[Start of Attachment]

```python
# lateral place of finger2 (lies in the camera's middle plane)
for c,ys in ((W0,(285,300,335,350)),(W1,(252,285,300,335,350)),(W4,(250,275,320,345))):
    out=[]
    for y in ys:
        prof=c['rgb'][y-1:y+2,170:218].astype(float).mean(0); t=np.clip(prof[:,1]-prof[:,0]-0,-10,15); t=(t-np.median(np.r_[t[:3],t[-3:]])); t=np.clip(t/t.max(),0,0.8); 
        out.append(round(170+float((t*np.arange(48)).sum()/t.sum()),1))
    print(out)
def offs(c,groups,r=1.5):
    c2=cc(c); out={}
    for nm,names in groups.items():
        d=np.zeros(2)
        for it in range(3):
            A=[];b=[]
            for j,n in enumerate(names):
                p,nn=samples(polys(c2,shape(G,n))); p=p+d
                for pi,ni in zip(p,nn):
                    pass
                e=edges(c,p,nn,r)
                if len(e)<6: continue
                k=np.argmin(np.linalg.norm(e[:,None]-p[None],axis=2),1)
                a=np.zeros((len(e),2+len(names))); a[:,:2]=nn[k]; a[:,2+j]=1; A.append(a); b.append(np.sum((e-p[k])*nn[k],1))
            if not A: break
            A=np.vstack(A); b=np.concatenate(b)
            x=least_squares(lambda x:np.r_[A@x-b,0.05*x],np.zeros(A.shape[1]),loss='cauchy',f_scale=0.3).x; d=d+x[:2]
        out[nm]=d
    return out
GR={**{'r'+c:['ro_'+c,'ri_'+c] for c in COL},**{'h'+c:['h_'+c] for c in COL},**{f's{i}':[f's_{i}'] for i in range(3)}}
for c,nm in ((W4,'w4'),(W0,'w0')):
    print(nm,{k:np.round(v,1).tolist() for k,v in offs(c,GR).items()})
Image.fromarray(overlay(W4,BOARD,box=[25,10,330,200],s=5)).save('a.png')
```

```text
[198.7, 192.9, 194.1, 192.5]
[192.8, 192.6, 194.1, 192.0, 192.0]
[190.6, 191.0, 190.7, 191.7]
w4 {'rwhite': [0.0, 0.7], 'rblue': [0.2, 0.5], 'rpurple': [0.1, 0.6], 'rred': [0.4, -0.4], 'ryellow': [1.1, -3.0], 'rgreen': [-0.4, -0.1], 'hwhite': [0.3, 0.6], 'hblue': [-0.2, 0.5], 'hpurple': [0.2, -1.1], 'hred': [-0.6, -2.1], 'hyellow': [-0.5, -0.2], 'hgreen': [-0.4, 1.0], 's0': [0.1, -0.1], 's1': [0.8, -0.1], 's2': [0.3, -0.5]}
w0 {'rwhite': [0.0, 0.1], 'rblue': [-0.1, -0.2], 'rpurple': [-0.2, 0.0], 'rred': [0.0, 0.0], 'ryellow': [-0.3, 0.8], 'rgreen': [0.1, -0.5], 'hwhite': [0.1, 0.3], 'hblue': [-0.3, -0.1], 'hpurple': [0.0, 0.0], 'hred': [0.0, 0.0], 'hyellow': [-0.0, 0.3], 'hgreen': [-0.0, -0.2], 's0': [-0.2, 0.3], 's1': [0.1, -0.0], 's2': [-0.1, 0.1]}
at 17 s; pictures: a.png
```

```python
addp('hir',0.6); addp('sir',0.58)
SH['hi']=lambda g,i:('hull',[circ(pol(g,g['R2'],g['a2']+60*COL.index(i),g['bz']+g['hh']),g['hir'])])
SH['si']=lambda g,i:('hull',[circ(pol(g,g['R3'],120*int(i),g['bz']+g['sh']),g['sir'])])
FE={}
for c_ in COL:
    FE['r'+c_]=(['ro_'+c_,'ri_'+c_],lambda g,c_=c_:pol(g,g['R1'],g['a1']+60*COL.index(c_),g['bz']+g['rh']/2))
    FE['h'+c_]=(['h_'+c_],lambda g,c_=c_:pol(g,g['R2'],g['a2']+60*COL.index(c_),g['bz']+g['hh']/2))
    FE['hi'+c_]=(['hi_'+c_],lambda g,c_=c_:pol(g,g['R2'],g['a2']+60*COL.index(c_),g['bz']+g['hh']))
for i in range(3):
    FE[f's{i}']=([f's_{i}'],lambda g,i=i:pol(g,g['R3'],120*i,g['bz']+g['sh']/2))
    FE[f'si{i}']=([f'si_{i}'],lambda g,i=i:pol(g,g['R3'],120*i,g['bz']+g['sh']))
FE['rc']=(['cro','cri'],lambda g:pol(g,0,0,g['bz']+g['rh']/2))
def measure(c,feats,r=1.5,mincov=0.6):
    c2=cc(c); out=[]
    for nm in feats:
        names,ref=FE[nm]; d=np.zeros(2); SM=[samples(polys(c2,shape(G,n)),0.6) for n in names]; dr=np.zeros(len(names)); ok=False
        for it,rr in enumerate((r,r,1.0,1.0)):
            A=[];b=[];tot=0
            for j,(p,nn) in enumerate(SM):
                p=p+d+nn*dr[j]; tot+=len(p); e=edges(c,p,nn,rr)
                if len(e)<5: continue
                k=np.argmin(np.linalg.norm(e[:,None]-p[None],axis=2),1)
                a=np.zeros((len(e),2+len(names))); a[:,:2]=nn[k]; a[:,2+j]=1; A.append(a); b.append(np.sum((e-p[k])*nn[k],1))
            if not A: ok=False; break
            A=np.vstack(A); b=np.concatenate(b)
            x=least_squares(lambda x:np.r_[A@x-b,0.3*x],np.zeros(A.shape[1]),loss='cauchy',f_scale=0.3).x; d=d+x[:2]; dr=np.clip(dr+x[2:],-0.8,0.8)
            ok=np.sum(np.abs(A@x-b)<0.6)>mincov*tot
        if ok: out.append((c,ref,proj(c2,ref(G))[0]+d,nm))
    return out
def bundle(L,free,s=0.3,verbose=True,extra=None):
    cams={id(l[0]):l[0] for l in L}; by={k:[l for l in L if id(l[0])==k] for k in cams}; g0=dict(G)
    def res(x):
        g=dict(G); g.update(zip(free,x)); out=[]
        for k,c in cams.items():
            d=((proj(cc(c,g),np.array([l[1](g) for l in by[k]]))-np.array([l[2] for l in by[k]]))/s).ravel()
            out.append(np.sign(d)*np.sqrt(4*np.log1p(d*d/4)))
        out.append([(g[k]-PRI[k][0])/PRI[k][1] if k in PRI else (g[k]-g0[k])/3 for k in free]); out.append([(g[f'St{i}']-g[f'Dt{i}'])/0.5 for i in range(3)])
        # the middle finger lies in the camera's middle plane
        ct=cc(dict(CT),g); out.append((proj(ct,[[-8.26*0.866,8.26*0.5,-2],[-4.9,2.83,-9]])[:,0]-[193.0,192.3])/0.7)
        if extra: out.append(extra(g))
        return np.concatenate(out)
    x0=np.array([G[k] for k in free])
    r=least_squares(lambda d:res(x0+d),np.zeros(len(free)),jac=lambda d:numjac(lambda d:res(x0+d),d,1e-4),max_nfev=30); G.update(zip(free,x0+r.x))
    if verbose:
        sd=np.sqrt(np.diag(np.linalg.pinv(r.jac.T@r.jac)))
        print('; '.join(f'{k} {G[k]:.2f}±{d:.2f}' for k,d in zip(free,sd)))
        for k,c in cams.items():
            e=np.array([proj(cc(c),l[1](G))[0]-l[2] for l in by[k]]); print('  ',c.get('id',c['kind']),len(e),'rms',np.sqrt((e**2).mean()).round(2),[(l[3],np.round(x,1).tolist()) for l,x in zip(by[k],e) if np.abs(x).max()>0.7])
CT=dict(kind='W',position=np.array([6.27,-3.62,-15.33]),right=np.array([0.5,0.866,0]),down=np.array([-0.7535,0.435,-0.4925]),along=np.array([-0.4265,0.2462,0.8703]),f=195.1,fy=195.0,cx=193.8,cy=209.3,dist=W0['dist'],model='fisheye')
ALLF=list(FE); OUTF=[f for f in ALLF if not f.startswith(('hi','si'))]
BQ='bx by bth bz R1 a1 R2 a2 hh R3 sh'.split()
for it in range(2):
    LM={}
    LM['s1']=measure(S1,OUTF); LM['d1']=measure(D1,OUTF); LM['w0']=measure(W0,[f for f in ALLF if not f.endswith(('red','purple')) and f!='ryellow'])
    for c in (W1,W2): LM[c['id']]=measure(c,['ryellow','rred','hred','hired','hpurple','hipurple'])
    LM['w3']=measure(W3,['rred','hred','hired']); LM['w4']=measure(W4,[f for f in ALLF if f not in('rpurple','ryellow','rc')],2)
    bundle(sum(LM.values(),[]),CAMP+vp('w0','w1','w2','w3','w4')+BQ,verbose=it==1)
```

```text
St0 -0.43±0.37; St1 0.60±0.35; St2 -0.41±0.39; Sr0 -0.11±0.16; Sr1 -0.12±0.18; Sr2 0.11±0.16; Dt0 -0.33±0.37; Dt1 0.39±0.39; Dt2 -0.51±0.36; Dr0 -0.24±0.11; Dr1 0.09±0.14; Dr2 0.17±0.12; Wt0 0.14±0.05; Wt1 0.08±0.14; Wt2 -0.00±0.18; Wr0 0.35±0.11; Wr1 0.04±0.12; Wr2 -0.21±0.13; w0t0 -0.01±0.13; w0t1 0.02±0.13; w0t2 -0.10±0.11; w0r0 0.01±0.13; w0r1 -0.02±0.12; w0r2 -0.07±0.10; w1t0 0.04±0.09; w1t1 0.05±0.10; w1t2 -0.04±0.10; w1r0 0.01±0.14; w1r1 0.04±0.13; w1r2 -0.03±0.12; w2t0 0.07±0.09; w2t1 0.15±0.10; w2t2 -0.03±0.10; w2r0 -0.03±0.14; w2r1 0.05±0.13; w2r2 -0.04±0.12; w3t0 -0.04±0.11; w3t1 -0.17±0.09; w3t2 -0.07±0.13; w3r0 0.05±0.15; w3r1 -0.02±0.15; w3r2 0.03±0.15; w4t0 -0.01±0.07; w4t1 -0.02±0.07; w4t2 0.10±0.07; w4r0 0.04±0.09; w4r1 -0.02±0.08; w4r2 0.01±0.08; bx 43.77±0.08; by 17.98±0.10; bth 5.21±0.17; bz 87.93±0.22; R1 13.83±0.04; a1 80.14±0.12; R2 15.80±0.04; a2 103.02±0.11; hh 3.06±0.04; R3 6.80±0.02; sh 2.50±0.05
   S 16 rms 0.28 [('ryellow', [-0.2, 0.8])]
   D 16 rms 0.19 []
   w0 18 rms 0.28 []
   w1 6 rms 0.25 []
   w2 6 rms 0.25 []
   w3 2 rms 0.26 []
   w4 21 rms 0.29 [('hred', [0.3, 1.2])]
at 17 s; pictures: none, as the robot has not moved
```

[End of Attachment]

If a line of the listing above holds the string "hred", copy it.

w4 {'rwhite': [0.0, 0.7], 'rblue': [0.2, 0.5], 'rpurple': [0.1, 0.6], 'rred': [0.4, -0.4], 'ryellow': [1.1, -3.0], 'rgreen': [-0.4, -0.1], 'hwhite': [0.3, 0.6], 'hblue': [-0.2, 0.5], 'hpurple': [0.2, -1.1], 'hred': [-0.6, -2.1], 'hyellow': [-0.5, -0.2], 'hgreen': [-0.4, 1.0], 's0': [0.1, -0.1], 's1': [0.8, -0.1], 's2': [0.3, -0.5]}
w0 {'rwhite': [0.0, 0.1], 'rblue': [-0.1, -0.2], 'rpurple': [-0.2, 0.0], 'rred': [0.0, 0.0], 'ryellow': [-0.3, 0.8], 'rgreen': [0.1, -0.5], 'hwhite': [0.1, 0.3], 'hblue': [-0.3, -0.1], 'hpurple': [0.0, 0.0], 'hred': [0.0, 0.0], 'hyellow': [-0.0, 0.3], 'hgreen': [-0.0, -0.2], 's0': [-0.2, 0.3], 's1': [0.1, -0.0], 's2': [-0.1, 0.1]}
    for c in (W1,W2): LM[c['id']]=measure(c,['ryellow','rred','hred','hired','hpurple','hipurple'])
    LM['w3']=measure(W3,['rred','hred','hired']); LM['w4']=measure(W4,[f for f in ALLF if f not in('rpurple','ryellow','rc')],2)
   w4 21 rms 0.29 [('hred', [0.3, 1.2])]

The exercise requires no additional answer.